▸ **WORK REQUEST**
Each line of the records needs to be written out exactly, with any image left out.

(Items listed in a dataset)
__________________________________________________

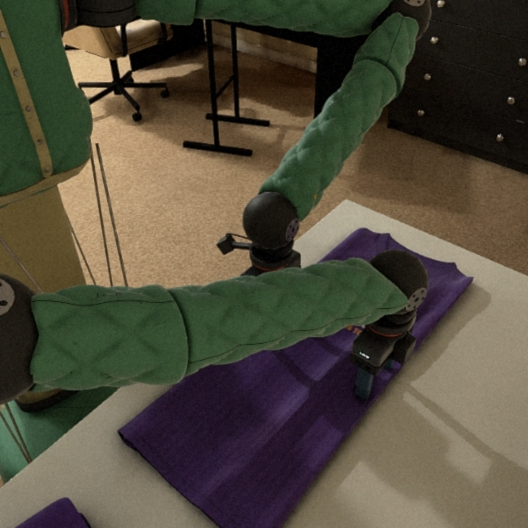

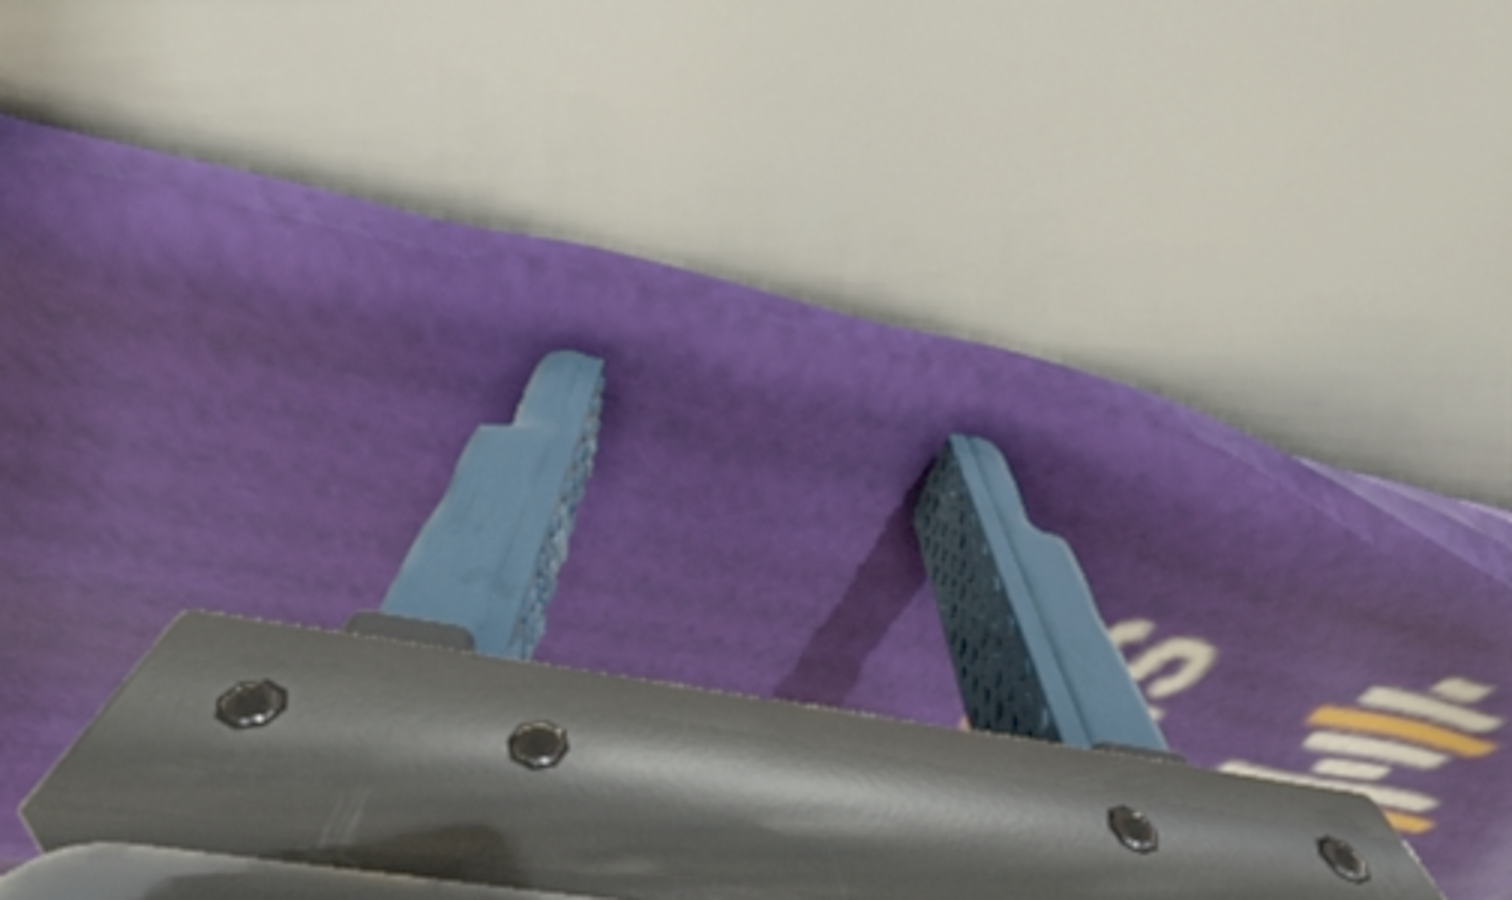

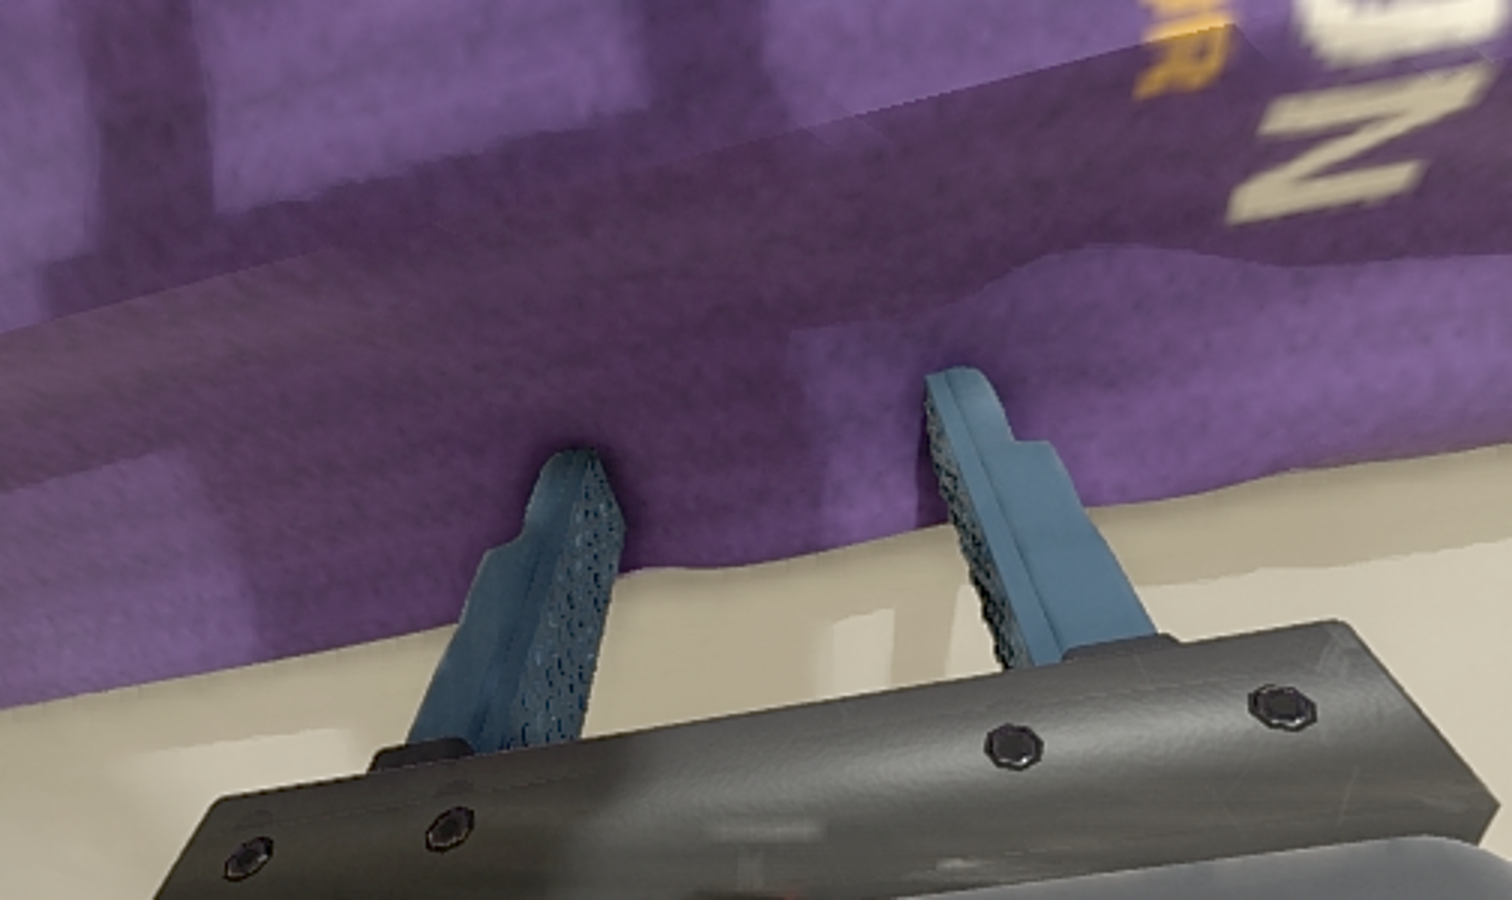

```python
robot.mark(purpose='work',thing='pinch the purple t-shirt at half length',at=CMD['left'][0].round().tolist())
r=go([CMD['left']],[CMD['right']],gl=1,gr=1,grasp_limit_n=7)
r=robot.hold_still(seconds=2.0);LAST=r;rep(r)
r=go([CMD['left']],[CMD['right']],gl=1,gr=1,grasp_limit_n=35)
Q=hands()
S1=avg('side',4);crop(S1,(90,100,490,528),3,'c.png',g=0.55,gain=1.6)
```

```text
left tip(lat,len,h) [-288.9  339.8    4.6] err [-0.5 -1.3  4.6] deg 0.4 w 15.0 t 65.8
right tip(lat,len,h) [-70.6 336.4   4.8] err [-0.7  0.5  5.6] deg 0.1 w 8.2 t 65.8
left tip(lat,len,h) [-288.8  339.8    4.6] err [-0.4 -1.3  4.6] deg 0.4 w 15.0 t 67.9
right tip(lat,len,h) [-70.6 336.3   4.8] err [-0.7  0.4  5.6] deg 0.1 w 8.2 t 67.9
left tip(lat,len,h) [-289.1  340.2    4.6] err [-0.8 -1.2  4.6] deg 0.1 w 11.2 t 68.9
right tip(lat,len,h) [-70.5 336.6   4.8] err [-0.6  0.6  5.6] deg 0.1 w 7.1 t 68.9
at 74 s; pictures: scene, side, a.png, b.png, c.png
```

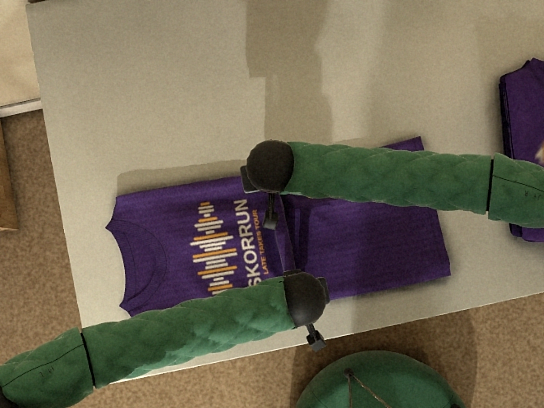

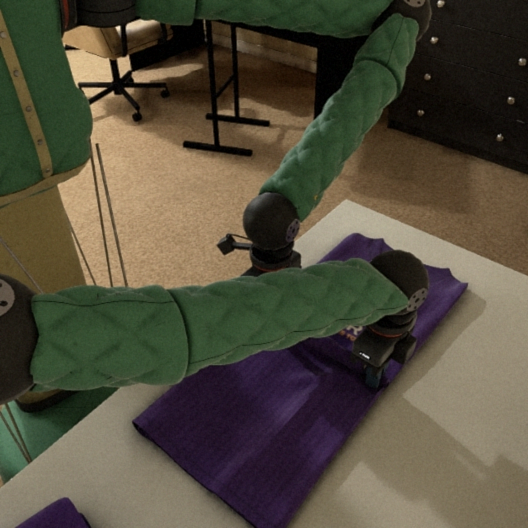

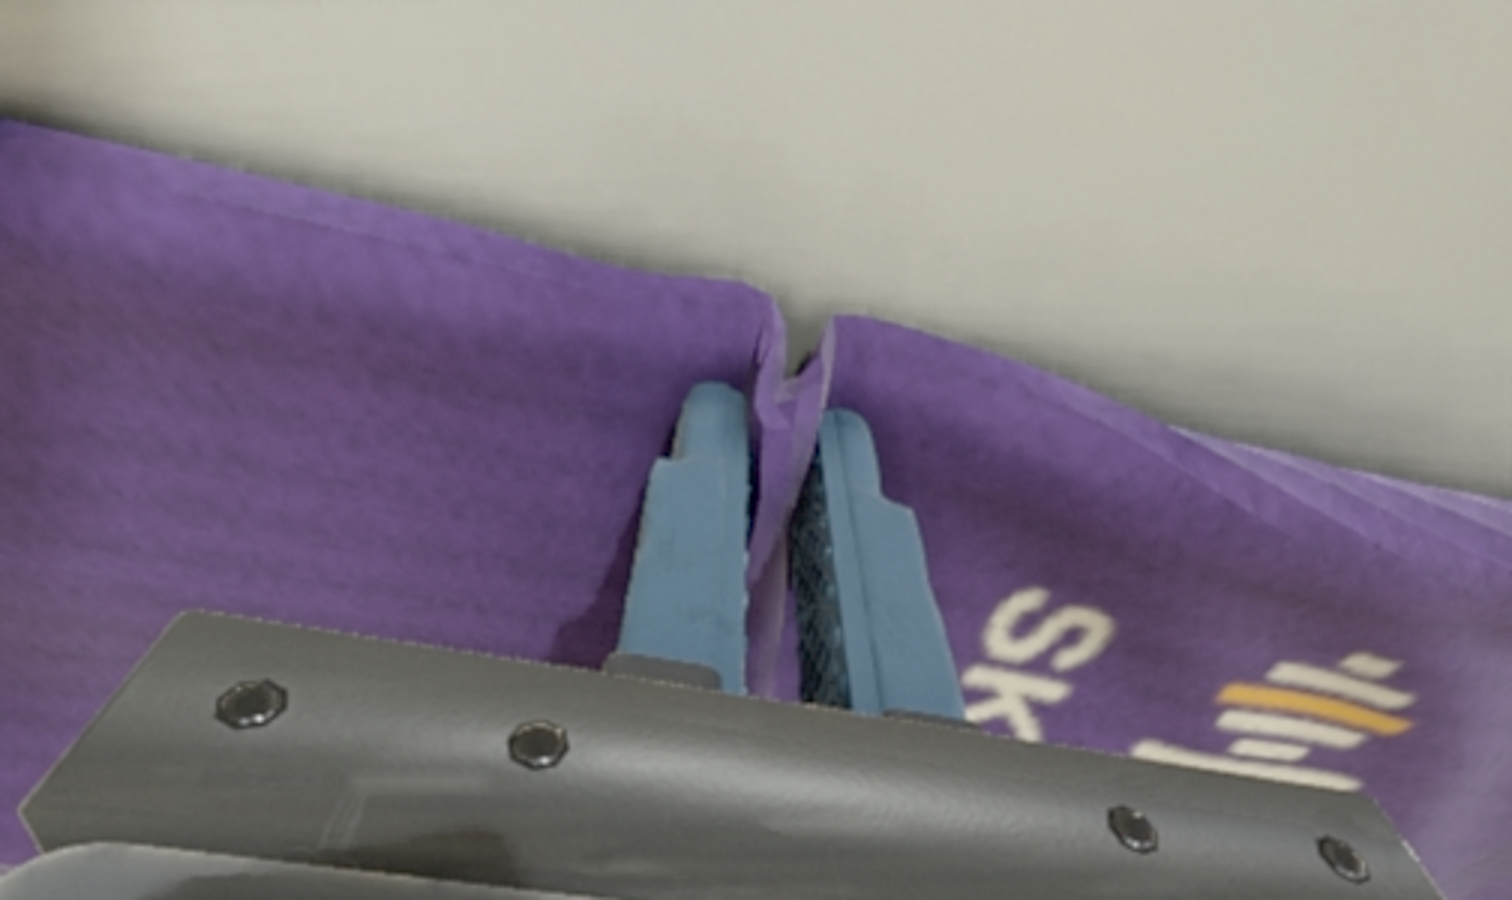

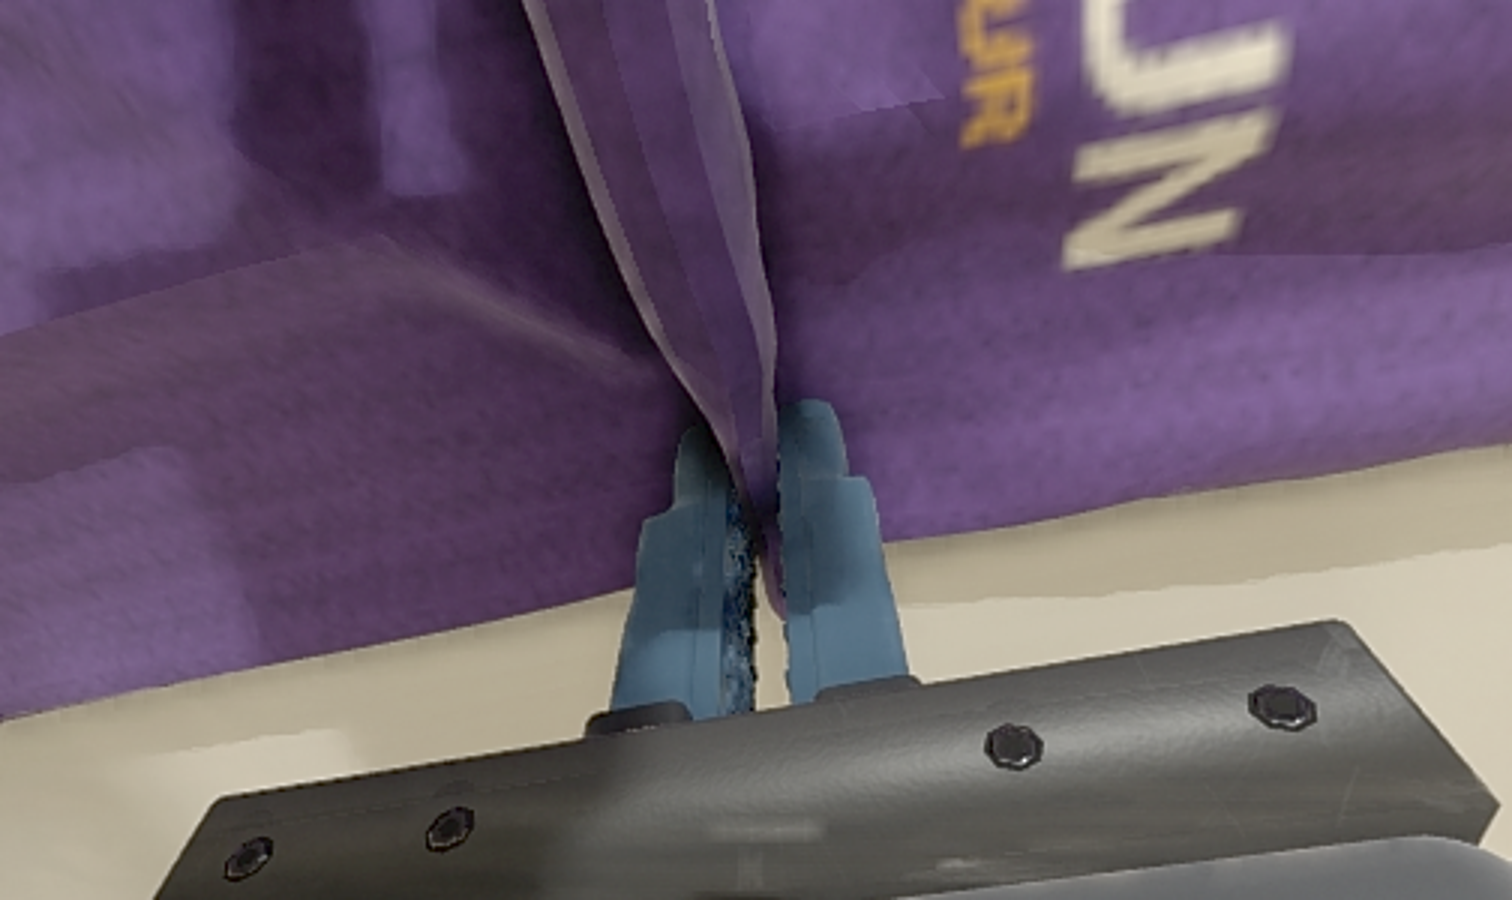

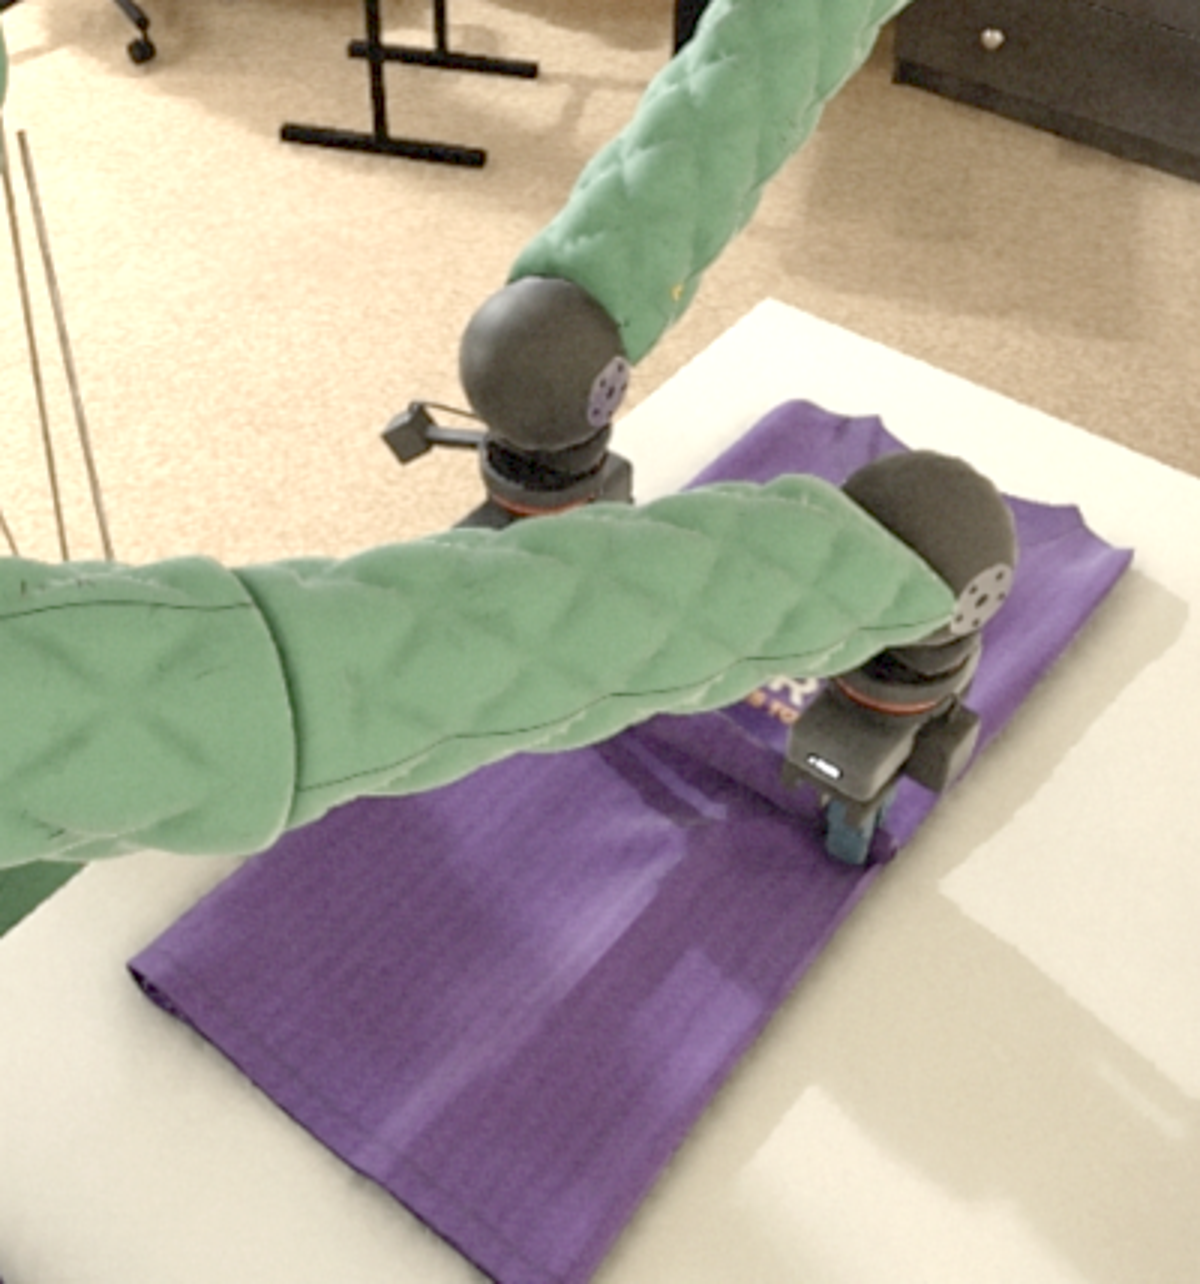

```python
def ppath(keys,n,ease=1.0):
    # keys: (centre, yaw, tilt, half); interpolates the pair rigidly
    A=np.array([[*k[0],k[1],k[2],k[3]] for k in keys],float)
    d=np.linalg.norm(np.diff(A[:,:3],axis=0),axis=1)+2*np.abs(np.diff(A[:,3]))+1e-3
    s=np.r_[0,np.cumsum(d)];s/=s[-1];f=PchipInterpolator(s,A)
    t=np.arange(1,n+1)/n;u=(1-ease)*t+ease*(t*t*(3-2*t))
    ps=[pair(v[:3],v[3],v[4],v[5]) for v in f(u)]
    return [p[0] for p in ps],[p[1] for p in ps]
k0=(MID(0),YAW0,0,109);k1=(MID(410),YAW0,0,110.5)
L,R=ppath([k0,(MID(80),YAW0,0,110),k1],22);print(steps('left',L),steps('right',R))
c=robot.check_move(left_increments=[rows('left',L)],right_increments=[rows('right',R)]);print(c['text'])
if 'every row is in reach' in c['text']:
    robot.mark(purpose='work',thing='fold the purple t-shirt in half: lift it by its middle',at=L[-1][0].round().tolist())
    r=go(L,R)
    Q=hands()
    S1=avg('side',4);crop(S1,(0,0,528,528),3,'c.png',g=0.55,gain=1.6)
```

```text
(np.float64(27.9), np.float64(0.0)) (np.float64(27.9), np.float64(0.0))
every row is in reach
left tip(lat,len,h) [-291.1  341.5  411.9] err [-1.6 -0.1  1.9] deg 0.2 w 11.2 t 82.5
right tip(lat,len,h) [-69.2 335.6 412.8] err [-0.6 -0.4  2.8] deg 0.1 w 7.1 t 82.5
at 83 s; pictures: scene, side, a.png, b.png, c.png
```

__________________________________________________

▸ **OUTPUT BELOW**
```python
robot.mark(purpose='work',thing='pinch the purple t-shirt at half length',at=CMD['left'][0].round().tolist())
r=go([CMD['left']],[CMD['right']],gl=1,gr=1,grasp_limit_n=7)
r=robot.hold_still(seconds=2.0);LAST=r;rep(r)
r=go([CMD['left']],[CMD['right']],gl=1,gr=1,grasp_limit_n=35)
Q=hands()
S1=avg('side',4);crop(S1,(90,100,490,528),3,'c.png',g=0.55,gain=1.6)
```

```text
left tip(lat,len,h) [-288.9  339.8    4.6] err [-0.5 -1.3  4.6] deg 0.4 w 15.0 t 65.8
right tip(lat,len,h) [-70.6 336.4   4.8] err [-0.7  0.5  5.6] deg 0.1 w 8.2 t 65.8
left tip(lat,len,h) [-288.8  339.8    4.6] err [-0.4 -1.3  4.6] deg 0.4 w 15.0 t 67.9
right tip(lat,len,h) [-70.6 336.3   4.8] err [-0.7  0.4  5.6] deg 0.1 w 8.2 t 67.9
left tip(lat,len,h) [-289.1  340.2    4.6] err [-0.8 -1.2  4.6] deg 0.1 w 11.2 t 68.9
right tip(lat,len,h) [-70.5 336.6   4.8] err [-0.6  0.6  5.6] deg 0.1 w 7.1 t 68.9
at 74 s; pictures: scene, side, a.png, b.png, c.png
```






```python
def ppath(keys,n,ease=1.0):
    # keys: (centre, yaw, tilt, half); interpolates the pair rigidly
    A=np.array([[*k[0],k[1],k[2],k[3]] for k in keys],float)
    d=np.linalg.norm(np.diff(A[:,:3],axis=0),axis=1)+2*np.abs(np.diff(A[:,3]))+1e-3
    s=np.r_[0,np.cumsum(d)];s/=s[-1];f=PchipInterpolator(s,A)
    t=np.arange(1,n+1)/n;u=(1-ease)*t+ease*(t*t*(3-2*t))
    ps=[pair(v[:3],v[3],v[4],v[5]) for v in f(u)]
    return [p[0] for p in ps],[p[1] for p in ps]
k0=(MID(0),YAW0,0,109);k1=(MID(410),YAW0,0,110.5)
L,R=ppath([k0,(MID(80),YAW0,0,110),k1],22);print(steps('left',L),steps('right',R))
c=robot.check_move(left_increments=[rows('left',L)],right_increments=[rows('right',R)]);print(c['text'])
if 'every row is in reach' in c['text']:
    robot.mark(purpose='work',thing='fold the purple t-shirt in half: lift it by its middle',at=L[-1][0].round().tolist())
    r=go(L,R)
    Q=hands()
    S1=avg('side',4);crop(S1,(0,0,528,528),3,'c.png',g=0.55,gain=1.6)
```

```text
(np.float64(27.9), np.float64(0.0)) (np.float64(27.9), np.float64(0.0))
every row is in reach
left tip(lat,len,h) [-291.1  341.5  411.9] err [-1.6 -0.1  1.9] deg 0.2 w 11.2 t 82.5
right tip(lat,len,h) [-69.2 335.6 412.8] err [-0.6 -0.4  2.8] deg 0.1 w 7.1 t 82.5
at 83 s; pictures: scene, side, a.png, b.png, c.png
```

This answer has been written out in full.